Au secours, les caisses du Makhzen sont vides !
Morocco makes rare move on soft wheat subsidies
RABAT, Sept 27 (Reuters) – Cash-strapped Morocco on Thursday announced a rare cut in a subsidy it pays millers for imported soft wheat in a new sign authorities are discreetly testing the waters as they gradually reform a costly subsidy system.
The move may pit industry operators and authorities on whether the 15 percent reduction in the subsidy would mean raising the price of bread, a sensitive issue in the north African country, where protests over unemployment and poverty are common.
It may also cool local industry operators appetite for imports, after authorities announced last week the suspension of custom duties on soft wheat imports during the fourth quarter to ensure regular supplies to the domestic market.
Instead of 100 percent, the government will pay 85 percent of any excess between its reference 2,600 dirhams ($300) price for soft wheat and the price of soft wheat imported between Oct 1 and end-December, state grains authority ONICL said in a circular published on its website.
[Full text of the circular in French http://www.onicl.org.ma/doc/Cir_Rest-Imp-oct-d%C3%A9c2012.PDF ]
Morocco’s fiscal and current account deficits surged last year to their highest levels in many years and analysts are worried about Rabat’s ability to quickly reverse the trend.
Authorities have promised to start reducing spending on subsidies, costs of which amounted to roughly the budget deficit last year, but indicated the process may take until 2016.
Subsidies for soft wheat however amounted in 2011 to less than 7 percent the total subsidy spending.
« Who will pay the deducted 15 percent?
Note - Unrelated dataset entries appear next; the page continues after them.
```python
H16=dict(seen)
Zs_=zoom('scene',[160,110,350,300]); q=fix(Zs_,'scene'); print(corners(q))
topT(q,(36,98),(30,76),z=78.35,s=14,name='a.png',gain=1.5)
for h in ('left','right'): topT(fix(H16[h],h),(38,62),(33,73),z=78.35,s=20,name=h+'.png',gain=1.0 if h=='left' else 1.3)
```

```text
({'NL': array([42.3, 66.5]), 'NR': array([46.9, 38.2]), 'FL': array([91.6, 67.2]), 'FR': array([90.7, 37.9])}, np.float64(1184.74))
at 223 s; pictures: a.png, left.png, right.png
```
Santa Claus? » fumed this Casablanca-based trader. « Millers are the targets of this measure and it will not take them too long to cry foul and threaten of raising bread prices, » he added.
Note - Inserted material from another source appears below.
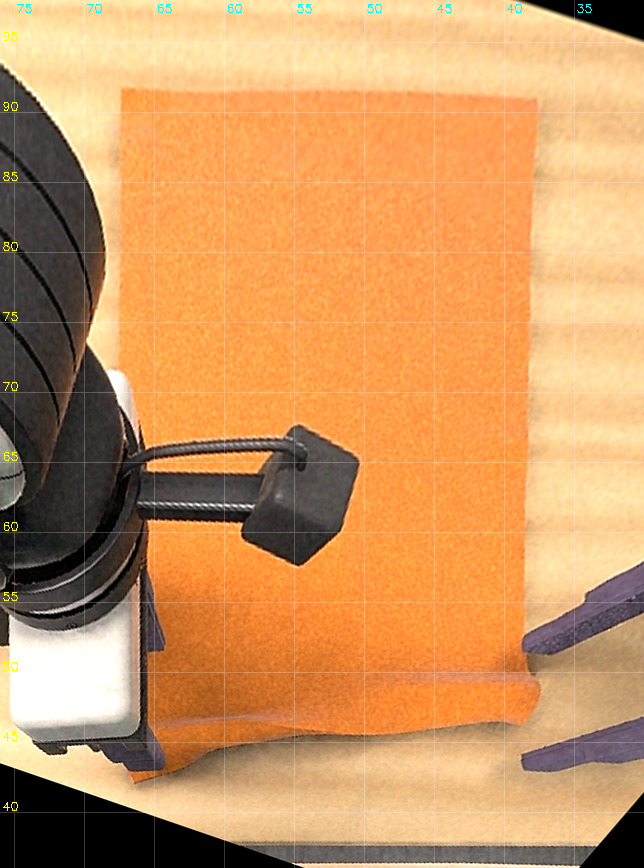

The circular specified that the subsidy reduction was limited to the fourth quarter of this year. Government officials could not be reached to establish whether this step falls under the ongoing subsidy reform.
Bad weather slashed Morocco’s soft wheat harvest to 2.74 million tonnes from 4.1 million tonnes a year earlier. Based on demand of 7.1 million tonnes last year, Morocco will need to import in excess of 4.3 million tonnes of soft wheat to fill the shortfall, excluding stock variations.
The rise in import needs comes at a bad time for the $95 billion economy whose fortunes are closely tied to the euro zone. The debt turmoil there has hit Morocco’s tourism revenues, remittances from workers abroad and foreign investments this year, reducing hard currency reserves to barely four months of import needs, their lowest in a decade.
Rabat, whose dirham currency is not fully convertible, sought in August help from the International Monetary Fund (IMF) which granted it a $6-billion-plus liquidity line to draw on in need, which represents two months of import needs.
The agriculture ministry said soft wheat stocks should stand at 1.3 million tonnes by end-September, which — considering monthly milling needs of 400,000-450,000 tonnes — can cover three months of national needs.
« Soft wheat is available although the stocks have been declining one month after another, » said a Casablanca-based miller. « The problem lies in stocks of national subsidized flour which are currently low, very low, » he added.
Earlier this year, the state’s National Competetiveness Council said the subsidy system for wheat was ruled by an « overly complex legal framework, gives rise to rentier and fraudulent situations, poorly target-oriented and gives little visibility for imports ».